Douglas Barrie (London), Michael A. Taverna (Paris)
With a new class of military communications satellite poised to enter service early next year, the U.K. Defense Ministry appears ready to consider broadening the scope of the country's space program. Skynet 5A, built by EADS Astrium, will be launched atop an Ariane 5 booster early in 2007, with two follow-on satellites, 5B and 5C, to follow. London spurned the courtship of France and Germany to pursue an advanced national program for a successor system to the Skynet 4 network currently deployed.
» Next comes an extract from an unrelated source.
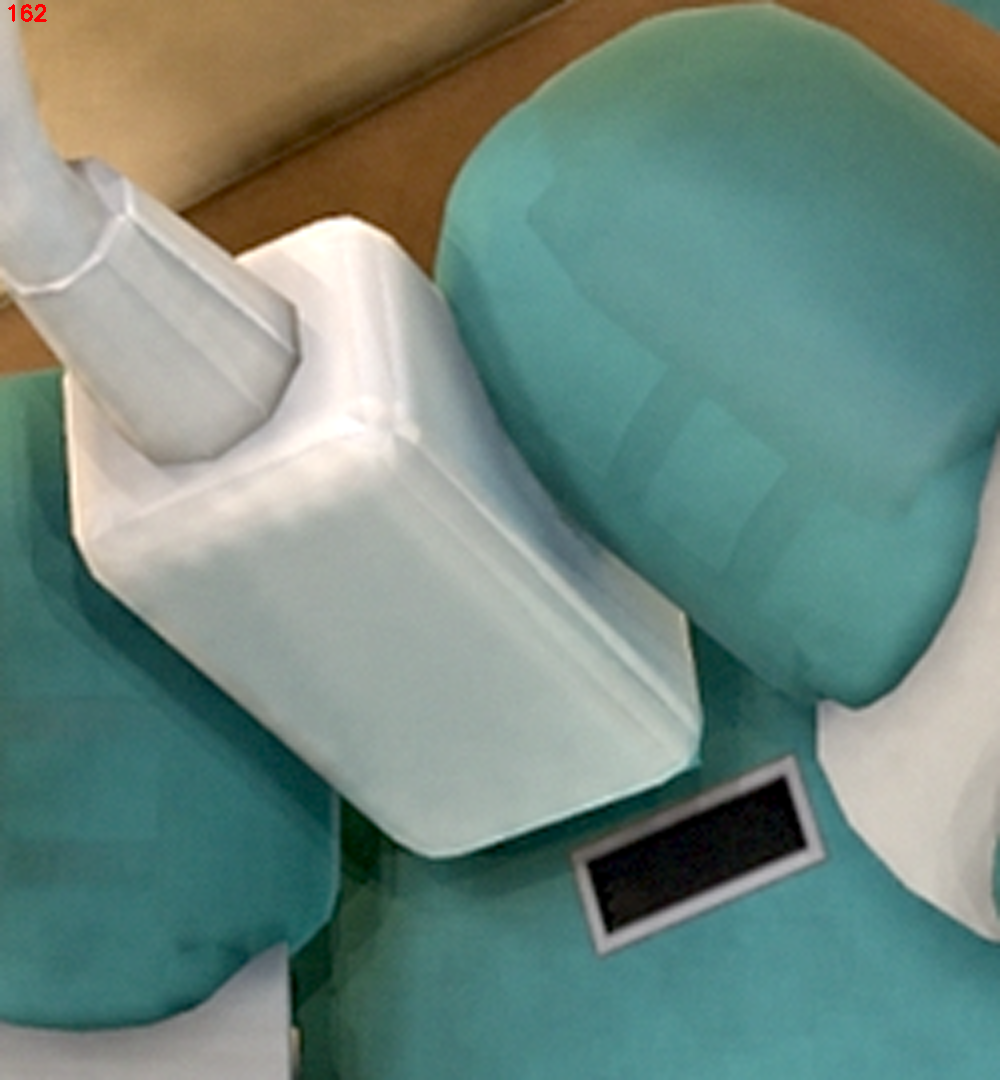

The Romanian air force has selected the Alenia Aeronautica C-27J tactical transport aircraft as its future airlift platform. The contract for seven of the twin-turboprops is anticipated by year-end, with deliveries to start in 2008. Contract specifics are being ironed out, but the deal is expected to be worth around €220 million ($293 million). The EADS CASA C-295 was the losing bidder.
The Aerospace Industries Assn. will report a 2006 aerospace trade surplus for U.S. this week of "well over $50 billion," AIA chief John Douglass says. What's more, Douglass is optimistic about removing a long-standing thorn in the side of the industry--tight U.S. export controls on defense technologies, which can reach down, literally, to nuts and bolts. He believes the incoming Democratic majority in Congress and the lame-duck Bush administration might be more receptive to new tech-transfer rules. Douglass says AIA will craft an alternate set of rules to offer up.
There's a bit of deja vu in hearing Scott Carson, the CEO of Boeing Co.'s Commercial Airplanes unit, caution that orders will slow in 2007. A year ago Carson, then the company's top airplane salesman, issued a similar warning about 2006. He may have been technically correct, but not by much. Last week's launch order for 20 747-8 passenger jets by Lufthansa German Airlines adds to another bonanza sales year (p. 39).
As it prepares to bring the A380 to India for demonstration flights, Airbus says it will invest $1 billion in that country in the next 10 years, including $300 million for a pilot training center with CAE to house eight simulators. Also planned is a $250-million engineering center that focuses on "high-end" design and analysis of aircraft.